Transmedia views: An interview with Nuno Bernardo

Nuno Bernardo is an award-winning transmedia writer/producer and creator of the world’s first international interactive on-line teen series, Sofia’s Diary. He is also the CEO of transmedia production company beActive and author of The Producer’s Guide to Transmedia.

Your background is in advertising and journalism. What element or factor would you say it was decisive to setting up your company to develop transmedia projects?

My career until I set up beActive, was a very “transmedia” career. Advertising, event management, audiovisual production, IT, so I was able to learn how to do several tasks that are key when you develop and produce Transmedia projects. I always loved storytelling and computers (new technologies). Transmedia allows me to do both.

The 350 South – an American journey is described as the first Beactive’s transmedia documentary. In fact, a fully participatory documentary experience.  Will the audience participation change the story?

The goal of the interactive or participatory element of 350 South is not to create an experience where the audience can decide between door A or door B. Or, in this case, a different routes for the participants. It’s more to allow the audience to be part of this journey: cycle with the participants along their journey, help them, giving them accommodation or just meet them for a drink. The goal is to make the audience part of the story, part of the show.

How is transmedia enhancing audience participation?

In my opinion audience participation is not just about voting, about interactions, about allowing audience to make decisions. Is to make the story part of the audience’s life and routine.

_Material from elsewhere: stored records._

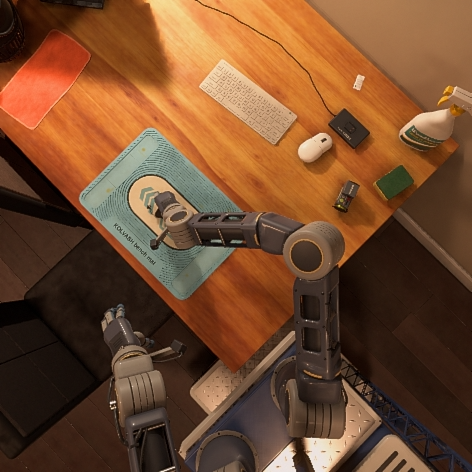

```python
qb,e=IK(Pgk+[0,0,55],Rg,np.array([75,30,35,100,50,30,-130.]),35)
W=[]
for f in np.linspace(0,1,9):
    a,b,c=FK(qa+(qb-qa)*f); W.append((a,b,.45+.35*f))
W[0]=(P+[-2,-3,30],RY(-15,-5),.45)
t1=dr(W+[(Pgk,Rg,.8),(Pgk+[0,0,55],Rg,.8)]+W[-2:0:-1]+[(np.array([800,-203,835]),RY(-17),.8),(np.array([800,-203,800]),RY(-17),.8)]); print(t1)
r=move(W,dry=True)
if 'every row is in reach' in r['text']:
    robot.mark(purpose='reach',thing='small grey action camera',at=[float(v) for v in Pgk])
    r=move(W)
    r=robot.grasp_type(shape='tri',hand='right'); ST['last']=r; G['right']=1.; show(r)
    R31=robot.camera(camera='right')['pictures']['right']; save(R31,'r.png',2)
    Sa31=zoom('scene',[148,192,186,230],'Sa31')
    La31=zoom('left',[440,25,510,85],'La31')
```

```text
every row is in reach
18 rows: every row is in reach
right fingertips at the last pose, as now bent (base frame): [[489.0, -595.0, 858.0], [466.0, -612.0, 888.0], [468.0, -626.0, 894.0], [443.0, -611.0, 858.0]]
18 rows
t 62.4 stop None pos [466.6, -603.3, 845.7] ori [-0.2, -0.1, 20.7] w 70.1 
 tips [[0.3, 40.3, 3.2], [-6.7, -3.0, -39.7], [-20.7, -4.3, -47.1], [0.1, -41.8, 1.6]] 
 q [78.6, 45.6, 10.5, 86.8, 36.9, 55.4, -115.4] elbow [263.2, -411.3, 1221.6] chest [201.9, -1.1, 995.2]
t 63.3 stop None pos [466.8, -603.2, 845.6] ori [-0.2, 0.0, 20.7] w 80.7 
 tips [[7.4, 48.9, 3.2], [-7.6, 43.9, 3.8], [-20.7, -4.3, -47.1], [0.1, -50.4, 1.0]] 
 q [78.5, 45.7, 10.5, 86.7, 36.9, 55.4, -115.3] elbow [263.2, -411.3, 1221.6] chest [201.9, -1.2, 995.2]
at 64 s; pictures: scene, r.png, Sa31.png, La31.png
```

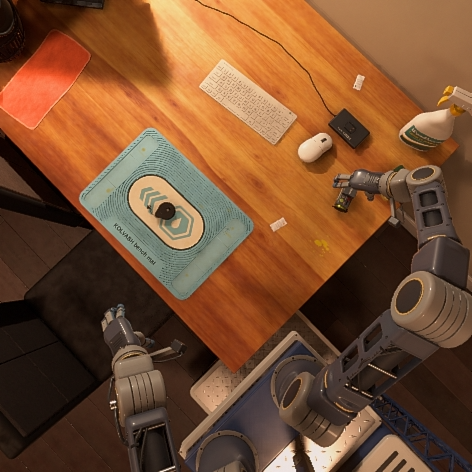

Transmedia allows – as using different platforms – the story to get out of the traditional formats (a one hour weekly episode of a TV show or a 90 minutes feature film, or a 300 page book) to be come a full entertaining experience where audience is close to the characters, and experience where characters and the world they live is part of audiences world.

Dialogue and collaboration are essential elements for any director and producer working with transmedia. How much do you allow audiences to affect the stories you create?  Can you give us an example?

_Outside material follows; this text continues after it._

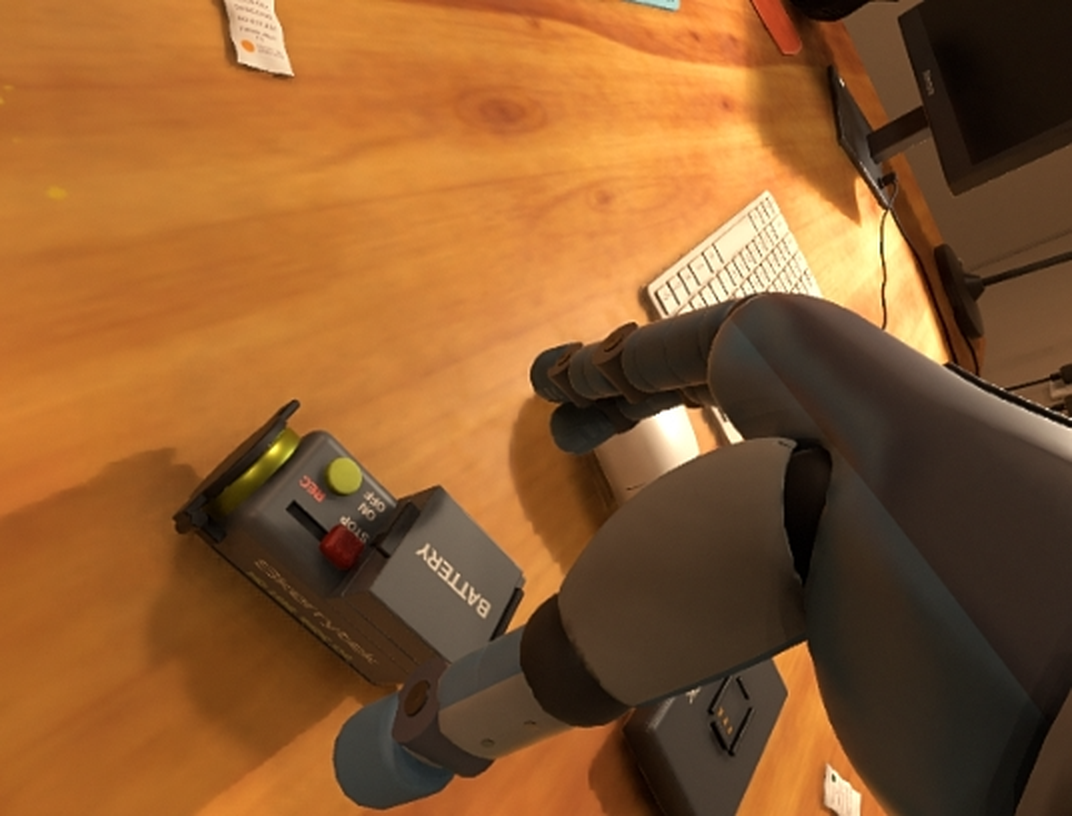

We don’t allow our audiences to affect our stories. We allow the audience to decide and affect small parts of our story (like, deciding who will clean the Flat in Flatmates or what Sofia will do on the next day on Sofia’s Diary), but not the full narrative. If you, as a creator, do your job right, audiences will love your lead characters (the hero) and will hate the antagonist. If you allow audiences to decide everything, they will get ride of the antagonist and any difficulty that may affect the hero. When that happens the main character will not face any drama and you get a dull story.

How is the process of designing for different platforms and how should one decide which ones are the best to tell your story?

In beActive’s methodology we always develop the story and the script first without figuring out where that piece of story will play out. Then, analyzing the first drafts, we decide what is the best media to tell that part of story: TV, Web, mobile, a social media post, an SMS message, a Radio show, etc. Different medias are more suited to different types of scenes or story events. What we always try to do is to make each element on each platform self-contained. For example, if the audience only listens to the daily radio segments, they need to make sense as a radio series. Of course, we want the audio to be engaged and explore the other elements of the story on different medias, but that shouldn’t be mandatory for audience to have a good experience in one of the medias.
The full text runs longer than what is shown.